I thought it time to change the subject.
“The Aschers?” I said. “Ever see them now?”
“I met her in the Park on Sunday. She’s Red Crossing. Had on the most elaborate costume you ever saw. Imagine a nurse’s uniform brought up to the standard of the highest art, or perhaps I ought to say an artistic dress with the red cross for motif. She told me that she expects to go to the Front next week.”
“Thank God she didn’t go sooner! She might have nursed me if she’d been there in time.”
“She’d have done it all right,” said Gorman. “I hear she’s a splendid organiser in spite of her clothes. Always was a remarkable woman, though you didn’t care for her. There’s been a lot of trouble about Ascher.”
“Did he go bankrupt?”
“Oh, dear no. Quite the contrary. All that financial part of the business was well managed and there wasn’t any serious smash-up. They say that Ascher helped a lot, in fact that it was very largely his advice which the Government took. All the same a lot of people turned on him afterwards, in spite of all I did to get him naturalised. They wanted to imprison him; but that was absurd. It’s all very well to round up ordinary Germans, barbers, waiters and people of that sort, and put them in concentration camps. But you can’t imprison a man who’s worth millions. That sort of thing isn’t done in any civilised state.”
“Besides,” I said, “Ascher didn’t deserve it.”
“Of course not. But that wouldn’t have saved him. In fact that has nothing whatever to do with the matter. Popular opinion ran very strongly against Germans, whether naturalised or not. And things were beginning to look very nasty for Ascher. However, we managed all right.”
“How?”
“Oh,” said Gorman, “in the usual way. Diverted it.”
“Gorman,” I said, “I’m afraid I’m getting stupid. Fighting must have muddled my brain. I don’t quite follow you. What did you divert?”
“Popular opinion,” said Gorman. “We turned it away from Ascher, started everybody hunting a fresh hare. It wouldn’t have done to imprison Ascher, really wouldn’t, for a lot of reasons; so we all began making speeches about beer. Temperance, you know; I made one myself. Then everybody forgot about Ascher and things settled down.”
“Politics aren’t as dead as you said they were, Gorman. You politicians——”

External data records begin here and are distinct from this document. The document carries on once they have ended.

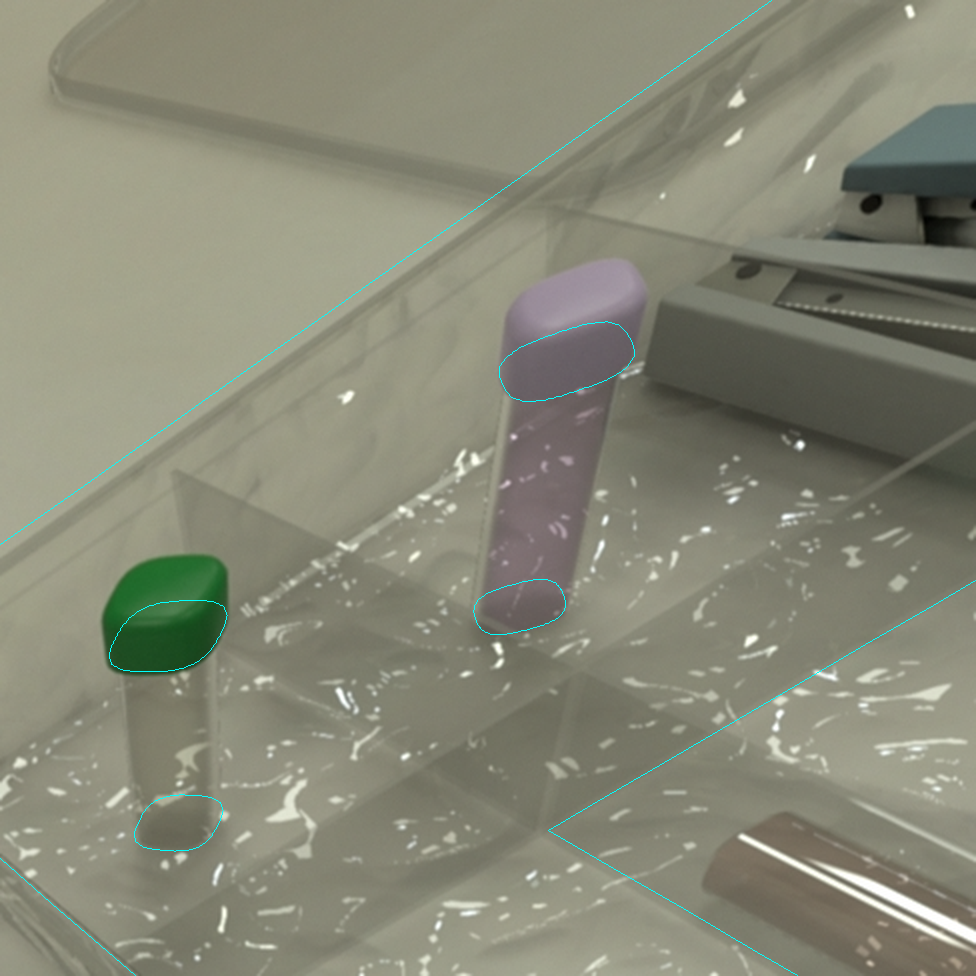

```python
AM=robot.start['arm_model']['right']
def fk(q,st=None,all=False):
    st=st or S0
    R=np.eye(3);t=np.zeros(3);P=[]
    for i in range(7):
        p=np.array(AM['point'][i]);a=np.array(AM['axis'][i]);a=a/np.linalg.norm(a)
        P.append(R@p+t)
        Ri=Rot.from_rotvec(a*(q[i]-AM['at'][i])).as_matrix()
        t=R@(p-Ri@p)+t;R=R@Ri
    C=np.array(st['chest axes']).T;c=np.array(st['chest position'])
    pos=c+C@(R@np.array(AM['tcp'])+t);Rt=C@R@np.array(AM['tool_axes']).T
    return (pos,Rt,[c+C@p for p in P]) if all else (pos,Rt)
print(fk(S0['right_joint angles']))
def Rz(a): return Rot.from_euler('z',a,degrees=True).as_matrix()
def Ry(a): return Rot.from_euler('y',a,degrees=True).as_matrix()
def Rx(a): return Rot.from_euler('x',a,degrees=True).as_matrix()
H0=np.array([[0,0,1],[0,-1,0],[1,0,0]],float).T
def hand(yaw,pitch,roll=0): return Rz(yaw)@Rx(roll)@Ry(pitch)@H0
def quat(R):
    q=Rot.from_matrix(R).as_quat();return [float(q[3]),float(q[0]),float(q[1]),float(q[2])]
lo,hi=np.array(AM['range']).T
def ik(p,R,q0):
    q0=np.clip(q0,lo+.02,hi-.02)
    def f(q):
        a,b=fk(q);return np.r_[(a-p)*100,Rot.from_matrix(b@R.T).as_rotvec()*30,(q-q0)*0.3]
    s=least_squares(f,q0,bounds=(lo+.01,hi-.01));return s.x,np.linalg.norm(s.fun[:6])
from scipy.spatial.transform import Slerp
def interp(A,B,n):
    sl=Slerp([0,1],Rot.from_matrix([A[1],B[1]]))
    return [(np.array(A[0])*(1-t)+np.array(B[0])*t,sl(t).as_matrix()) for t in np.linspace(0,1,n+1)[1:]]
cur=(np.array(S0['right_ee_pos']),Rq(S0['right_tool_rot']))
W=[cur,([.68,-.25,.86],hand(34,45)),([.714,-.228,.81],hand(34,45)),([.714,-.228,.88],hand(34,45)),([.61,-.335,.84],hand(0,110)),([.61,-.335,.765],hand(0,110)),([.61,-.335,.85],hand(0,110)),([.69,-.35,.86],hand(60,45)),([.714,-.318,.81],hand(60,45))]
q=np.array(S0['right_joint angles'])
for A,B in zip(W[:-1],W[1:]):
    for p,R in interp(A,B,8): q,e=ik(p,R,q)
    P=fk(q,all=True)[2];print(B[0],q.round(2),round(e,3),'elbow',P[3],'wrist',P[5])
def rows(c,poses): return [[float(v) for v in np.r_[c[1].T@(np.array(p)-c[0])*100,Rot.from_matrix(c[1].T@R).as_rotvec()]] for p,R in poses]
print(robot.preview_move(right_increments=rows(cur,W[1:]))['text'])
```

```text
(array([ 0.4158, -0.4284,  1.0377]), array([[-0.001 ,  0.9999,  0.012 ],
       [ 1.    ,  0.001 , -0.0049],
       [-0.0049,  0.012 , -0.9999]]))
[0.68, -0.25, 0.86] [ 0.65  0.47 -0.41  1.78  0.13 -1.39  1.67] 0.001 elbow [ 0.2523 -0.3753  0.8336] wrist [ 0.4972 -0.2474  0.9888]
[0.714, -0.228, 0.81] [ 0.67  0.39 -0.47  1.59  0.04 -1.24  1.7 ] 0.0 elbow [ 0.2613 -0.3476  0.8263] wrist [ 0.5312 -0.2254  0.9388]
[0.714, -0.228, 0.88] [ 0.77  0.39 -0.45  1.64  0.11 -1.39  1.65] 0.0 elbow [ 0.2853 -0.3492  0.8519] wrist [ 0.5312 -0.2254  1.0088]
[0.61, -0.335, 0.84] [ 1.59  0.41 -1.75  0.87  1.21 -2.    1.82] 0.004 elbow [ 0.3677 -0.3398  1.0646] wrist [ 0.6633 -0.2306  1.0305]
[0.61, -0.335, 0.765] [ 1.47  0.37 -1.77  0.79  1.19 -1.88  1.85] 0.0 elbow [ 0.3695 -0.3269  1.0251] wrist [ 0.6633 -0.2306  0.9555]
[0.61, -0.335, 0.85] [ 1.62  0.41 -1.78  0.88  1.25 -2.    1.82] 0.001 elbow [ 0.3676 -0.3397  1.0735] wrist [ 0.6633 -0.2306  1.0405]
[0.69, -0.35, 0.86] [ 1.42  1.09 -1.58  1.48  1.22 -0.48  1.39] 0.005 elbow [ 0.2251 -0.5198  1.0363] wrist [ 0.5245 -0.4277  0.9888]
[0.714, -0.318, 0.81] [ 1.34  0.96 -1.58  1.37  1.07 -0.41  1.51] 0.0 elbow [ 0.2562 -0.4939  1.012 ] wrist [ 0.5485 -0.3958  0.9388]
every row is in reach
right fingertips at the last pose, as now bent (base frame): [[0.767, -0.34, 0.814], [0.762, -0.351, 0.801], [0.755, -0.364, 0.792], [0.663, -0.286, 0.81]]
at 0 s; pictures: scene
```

“It’s all very well sneering at politicians, and I don’t mind your doing it, not a bit, especially as you’re wounded. But if it hadn’t been for us politicians—— Tell me this now, is there anybody else in the country who can divert popular opinion from an awkward subject?”

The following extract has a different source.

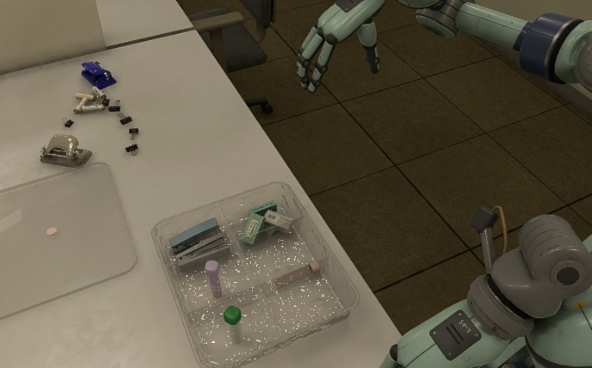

I do not suppose there is. But I did not care to argue about it.
“Do you think,” I said, “that Ascher ever regretted his decision?”
“What decision? Oh, to stay in England? No. I don’t think he ever has. He’s done pretty well for himself in spite of any little trouble there’s been. I should say he’s no worse off than he was.”

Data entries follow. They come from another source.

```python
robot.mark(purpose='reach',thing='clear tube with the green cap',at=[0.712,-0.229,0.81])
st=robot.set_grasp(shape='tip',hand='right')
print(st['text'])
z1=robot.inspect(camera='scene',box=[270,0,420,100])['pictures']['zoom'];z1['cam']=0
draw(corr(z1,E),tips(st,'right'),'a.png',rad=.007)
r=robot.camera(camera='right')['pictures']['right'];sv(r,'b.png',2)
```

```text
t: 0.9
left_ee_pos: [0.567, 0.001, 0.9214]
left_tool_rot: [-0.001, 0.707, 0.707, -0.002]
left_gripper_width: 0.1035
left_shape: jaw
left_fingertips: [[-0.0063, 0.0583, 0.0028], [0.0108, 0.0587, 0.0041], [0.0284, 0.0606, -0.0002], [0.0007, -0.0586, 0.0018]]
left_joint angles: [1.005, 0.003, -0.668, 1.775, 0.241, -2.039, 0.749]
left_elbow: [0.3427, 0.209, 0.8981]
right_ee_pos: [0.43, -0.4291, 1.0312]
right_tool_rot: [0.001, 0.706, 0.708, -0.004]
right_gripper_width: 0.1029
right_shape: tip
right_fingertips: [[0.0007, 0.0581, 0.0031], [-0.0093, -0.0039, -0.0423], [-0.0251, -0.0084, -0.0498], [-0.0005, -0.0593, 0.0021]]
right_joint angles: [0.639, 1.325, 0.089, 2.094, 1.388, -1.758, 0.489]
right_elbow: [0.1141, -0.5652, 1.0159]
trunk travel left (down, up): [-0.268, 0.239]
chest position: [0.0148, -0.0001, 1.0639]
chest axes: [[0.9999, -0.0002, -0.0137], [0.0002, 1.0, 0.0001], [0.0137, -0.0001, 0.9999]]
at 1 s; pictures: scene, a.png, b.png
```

“I wasn’t thinking of the matter from a business point of view,” I said.
“From every other point of view,” said Gorman, “he was wrong. A man ought not to go back on his country under any circumstances whatever.”
“I don’t agree with you,” I said.
“His conscience,” said Gorman, “if financiers have consciences which I doubt——”
“Some day,” I said, “when I’m a bit stronger, we’ll argue the whole thing out.”
We have argued it out, since then, twenty times at least. We are no nearer reaching a conclusion than we were.